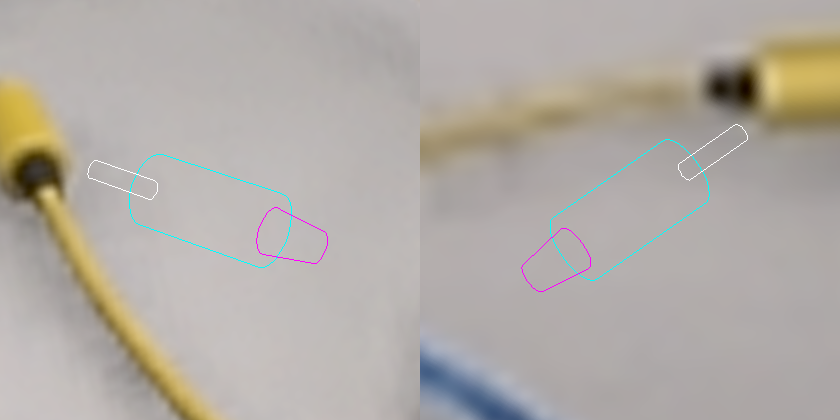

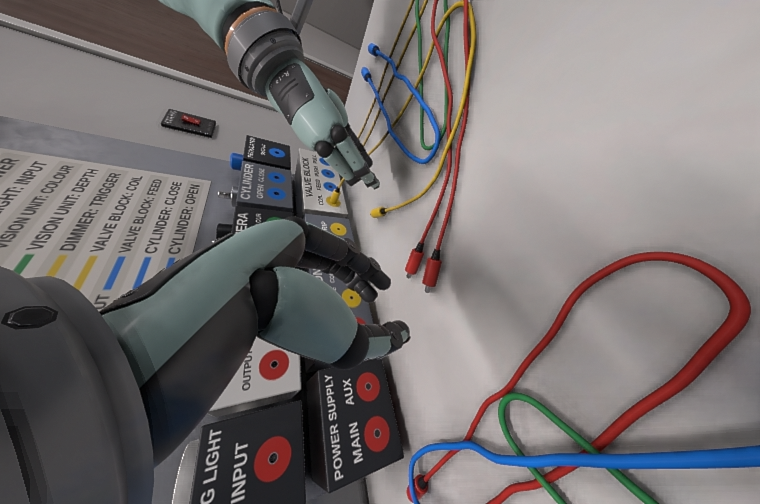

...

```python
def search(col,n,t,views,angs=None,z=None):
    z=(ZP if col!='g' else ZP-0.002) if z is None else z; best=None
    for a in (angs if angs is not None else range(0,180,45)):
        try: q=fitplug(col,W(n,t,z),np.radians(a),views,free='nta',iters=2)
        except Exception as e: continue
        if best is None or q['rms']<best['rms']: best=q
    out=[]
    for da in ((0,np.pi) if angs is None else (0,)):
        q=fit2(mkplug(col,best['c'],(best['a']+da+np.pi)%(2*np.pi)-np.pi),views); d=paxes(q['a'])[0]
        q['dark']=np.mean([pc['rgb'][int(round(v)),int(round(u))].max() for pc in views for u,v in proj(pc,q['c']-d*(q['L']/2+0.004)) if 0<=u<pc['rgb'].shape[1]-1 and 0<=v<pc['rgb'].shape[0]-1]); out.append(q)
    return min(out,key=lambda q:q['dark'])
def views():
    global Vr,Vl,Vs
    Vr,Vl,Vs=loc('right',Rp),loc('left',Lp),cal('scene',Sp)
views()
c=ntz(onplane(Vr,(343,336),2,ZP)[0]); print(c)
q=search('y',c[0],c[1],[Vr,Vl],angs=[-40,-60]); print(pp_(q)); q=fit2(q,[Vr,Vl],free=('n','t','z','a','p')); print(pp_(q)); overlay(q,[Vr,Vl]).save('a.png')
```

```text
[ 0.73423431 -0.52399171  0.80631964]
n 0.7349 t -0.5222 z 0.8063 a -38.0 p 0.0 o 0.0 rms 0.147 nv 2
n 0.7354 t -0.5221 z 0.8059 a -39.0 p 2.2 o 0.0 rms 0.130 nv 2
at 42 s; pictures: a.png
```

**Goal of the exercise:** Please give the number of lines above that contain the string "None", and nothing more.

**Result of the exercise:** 5